The free energy landscape (FEL) analysis was performed by mapping the molecular dynamics trajectories onto the first two principal components (PC1 and PC2) derived from principal component analysis [28,30,39]. To facilitate direct comparison, the FELs were constructed with uniform binning and plotting parameters across all systems. The resultant landscapes were employed to visualize the distribution of conformational states gathered during simulations and to identify low-energy regions corresponding to the stable conformation of protein–ligand interactions.

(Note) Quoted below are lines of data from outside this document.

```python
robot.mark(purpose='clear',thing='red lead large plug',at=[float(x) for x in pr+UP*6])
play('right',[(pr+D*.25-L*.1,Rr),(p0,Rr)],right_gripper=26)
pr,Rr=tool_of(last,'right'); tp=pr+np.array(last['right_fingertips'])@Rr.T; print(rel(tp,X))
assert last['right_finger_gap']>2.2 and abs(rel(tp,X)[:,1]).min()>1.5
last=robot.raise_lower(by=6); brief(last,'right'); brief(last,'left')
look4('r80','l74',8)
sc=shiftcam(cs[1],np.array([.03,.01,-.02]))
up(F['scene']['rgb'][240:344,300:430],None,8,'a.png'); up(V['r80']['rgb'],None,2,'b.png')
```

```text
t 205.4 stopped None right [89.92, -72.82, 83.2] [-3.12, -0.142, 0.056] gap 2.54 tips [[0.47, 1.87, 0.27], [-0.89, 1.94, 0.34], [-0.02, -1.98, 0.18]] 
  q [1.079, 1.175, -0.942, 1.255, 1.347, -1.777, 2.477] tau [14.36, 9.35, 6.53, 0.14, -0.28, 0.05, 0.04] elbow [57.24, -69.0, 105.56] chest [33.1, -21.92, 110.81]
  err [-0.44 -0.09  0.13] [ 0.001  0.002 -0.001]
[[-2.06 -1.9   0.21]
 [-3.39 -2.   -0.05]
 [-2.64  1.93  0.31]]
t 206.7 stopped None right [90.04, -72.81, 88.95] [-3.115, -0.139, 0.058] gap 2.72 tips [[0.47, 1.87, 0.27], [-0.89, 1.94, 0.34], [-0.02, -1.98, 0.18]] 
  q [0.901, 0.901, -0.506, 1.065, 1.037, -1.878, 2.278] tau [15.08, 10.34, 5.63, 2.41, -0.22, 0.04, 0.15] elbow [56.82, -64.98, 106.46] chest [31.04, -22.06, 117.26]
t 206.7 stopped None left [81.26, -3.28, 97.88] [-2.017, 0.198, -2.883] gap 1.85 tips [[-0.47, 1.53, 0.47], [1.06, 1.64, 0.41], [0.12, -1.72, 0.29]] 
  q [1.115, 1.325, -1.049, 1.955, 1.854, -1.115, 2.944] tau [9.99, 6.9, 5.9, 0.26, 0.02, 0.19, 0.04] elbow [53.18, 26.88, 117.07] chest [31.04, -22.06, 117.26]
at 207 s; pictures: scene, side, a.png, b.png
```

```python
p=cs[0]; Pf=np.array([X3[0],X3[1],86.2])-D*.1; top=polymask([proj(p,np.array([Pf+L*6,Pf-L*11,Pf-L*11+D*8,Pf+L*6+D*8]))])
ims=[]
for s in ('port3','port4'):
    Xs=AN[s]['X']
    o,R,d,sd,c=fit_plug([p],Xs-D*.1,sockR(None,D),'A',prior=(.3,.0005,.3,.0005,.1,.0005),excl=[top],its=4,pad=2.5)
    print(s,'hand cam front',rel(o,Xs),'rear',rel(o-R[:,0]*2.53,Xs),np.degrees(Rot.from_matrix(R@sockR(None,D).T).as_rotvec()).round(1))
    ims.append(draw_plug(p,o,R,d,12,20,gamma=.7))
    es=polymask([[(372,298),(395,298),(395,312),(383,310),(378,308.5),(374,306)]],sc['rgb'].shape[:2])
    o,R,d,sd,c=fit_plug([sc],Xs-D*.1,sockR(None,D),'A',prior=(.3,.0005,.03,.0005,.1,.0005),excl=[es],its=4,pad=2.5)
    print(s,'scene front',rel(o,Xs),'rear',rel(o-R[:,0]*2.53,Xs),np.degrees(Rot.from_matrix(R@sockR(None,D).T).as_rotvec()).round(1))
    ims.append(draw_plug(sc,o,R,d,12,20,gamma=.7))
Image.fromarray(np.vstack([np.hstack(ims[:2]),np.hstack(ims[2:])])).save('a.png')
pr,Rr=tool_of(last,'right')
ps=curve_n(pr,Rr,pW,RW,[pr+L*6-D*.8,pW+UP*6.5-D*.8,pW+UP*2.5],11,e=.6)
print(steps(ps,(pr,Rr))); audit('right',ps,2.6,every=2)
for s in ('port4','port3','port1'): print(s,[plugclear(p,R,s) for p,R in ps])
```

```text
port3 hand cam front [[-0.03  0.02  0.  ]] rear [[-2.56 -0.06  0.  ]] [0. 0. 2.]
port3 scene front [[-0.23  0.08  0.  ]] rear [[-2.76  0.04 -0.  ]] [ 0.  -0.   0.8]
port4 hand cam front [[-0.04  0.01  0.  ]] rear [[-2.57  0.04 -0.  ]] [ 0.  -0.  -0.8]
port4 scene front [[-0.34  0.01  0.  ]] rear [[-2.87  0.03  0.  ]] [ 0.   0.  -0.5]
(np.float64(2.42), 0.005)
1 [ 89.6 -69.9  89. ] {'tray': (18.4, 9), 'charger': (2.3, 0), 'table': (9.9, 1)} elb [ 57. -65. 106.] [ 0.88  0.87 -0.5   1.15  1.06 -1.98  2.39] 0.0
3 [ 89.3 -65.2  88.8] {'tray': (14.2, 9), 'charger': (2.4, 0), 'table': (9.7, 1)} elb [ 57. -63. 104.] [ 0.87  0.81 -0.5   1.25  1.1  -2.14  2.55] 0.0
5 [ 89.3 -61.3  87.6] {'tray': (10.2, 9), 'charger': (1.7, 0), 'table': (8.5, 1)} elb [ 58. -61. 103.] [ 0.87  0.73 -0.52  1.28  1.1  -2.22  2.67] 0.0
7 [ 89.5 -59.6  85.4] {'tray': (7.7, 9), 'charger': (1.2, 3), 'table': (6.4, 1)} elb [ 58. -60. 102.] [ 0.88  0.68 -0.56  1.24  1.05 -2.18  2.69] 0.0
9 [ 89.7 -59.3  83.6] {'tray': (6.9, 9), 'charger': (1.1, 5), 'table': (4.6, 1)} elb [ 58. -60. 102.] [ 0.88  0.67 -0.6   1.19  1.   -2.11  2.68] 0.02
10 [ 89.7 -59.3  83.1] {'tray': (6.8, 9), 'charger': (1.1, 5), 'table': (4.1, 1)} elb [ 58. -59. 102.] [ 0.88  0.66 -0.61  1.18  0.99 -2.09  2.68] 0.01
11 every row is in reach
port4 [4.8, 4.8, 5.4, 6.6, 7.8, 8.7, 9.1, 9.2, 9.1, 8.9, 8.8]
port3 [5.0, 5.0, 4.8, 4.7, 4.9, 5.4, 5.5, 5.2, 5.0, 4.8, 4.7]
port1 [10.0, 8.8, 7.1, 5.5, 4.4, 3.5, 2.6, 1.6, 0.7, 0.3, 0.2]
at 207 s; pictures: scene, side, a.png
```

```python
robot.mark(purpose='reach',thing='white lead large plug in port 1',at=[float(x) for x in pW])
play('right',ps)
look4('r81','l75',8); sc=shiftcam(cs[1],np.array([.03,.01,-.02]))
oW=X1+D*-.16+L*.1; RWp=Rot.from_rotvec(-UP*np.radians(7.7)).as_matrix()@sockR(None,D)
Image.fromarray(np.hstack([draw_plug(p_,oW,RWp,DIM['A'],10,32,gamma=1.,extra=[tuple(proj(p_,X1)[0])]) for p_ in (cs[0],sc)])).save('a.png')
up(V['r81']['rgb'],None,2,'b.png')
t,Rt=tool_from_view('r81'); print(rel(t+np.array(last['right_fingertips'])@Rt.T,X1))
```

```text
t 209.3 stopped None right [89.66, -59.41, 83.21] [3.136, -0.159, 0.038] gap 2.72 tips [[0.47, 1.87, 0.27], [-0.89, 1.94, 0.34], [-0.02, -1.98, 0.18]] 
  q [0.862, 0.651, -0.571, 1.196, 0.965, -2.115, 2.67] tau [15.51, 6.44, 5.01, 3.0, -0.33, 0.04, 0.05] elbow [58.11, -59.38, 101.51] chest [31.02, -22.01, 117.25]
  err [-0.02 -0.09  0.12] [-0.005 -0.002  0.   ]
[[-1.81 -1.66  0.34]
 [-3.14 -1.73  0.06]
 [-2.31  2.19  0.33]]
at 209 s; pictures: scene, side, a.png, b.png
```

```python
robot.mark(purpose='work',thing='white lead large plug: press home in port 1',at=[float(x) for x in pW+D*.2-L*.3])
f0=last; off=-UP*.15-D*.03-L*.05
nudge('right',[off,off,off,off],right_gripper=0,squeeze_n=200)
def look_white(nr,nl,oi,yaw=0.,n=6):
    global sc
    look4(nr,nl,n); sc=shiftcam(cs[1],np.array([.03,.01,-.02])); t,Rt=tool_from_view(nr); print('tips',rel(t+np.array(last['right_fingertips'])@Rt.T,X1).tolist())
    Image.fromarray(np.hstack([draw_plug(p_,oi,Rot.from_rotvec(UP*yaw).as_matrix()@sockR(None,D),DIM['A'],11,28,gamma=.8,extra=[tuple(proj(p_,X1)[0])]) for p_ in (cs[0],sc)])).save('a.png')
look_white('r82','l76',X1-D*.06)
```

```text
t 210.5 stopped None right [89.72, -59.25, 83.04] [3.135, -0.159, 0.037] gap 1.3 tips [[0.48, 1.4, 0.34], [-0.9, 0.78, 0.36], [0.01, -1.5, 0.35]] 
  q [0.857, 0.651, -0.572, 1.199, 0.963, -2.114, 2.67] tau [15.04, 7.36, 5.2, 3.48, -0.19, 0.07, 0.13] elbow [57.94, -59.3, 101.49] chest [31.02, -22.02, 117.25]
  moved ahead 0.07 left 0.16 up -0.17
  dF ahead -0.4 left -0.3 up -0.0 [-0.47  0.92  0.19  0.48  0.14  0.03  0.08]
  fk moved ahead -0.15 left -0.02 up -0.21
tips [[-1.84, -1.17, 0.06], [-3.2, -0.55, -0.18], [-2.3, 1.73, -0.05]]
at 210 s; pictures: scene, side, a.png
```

4.14. Dynamic Cross-Correlation Matrix (DCCM) Analysis

DCCM analysis was performed on the equilibrated segments of the MD trajectories to analyze ligand-induced alterations in long-range residue-residue communication and intracellular protein dynamics [28,30,39,40]. Correlations were determined with Cα atom fluctuations by the formula;

Cij = ❬Δri · Δrj❭/[❬Δri²❭ ❬Δrj²❭]½

where Δri and Δrj denote the positional variations in residues i and j in respect to their mean positions. The correlation coefficient varies from −1 to +1, suggesting a spectrum from complete anti-correlation to complete correlation. Reference drug, test, and differential DCCM maps were generated with equal correlation thresholds.

5. Conclusions

This study demonstrates that Tauroursodeoxycholic acid (TUDCA) is a promising therapeutic candidate for Primary Hyperoxaluria Type 1 (PH1), particularly in targeting deleterious AGXT variants such as G161C and Y260C. TUDCA exhibited superior binding affinity compared to pyridoxine and maintained stable interactions with both native and SNP variant proteins. Molecular dynamics simulations further confirmed its ability to enhance structural stability by reducing fluctuations, improving compactness, and sustaining consistent hydrogen bonding. Additionally, FEL and DCCM analyses indicated improved conformational stability and coordinated residue dynamics in TUDCA-bound systems. Overall, these findings suggest that TUDCA may help stabilize variant-induced structural defects in AGXT, highlighting its potential as a variant-specific therapeutic agent. However, these results are based on computational analyses, and further experimental validation through in vitro and in vivo studies is essential to confirm its therapeutic efficacy and clinical applicability in PH1 treatment.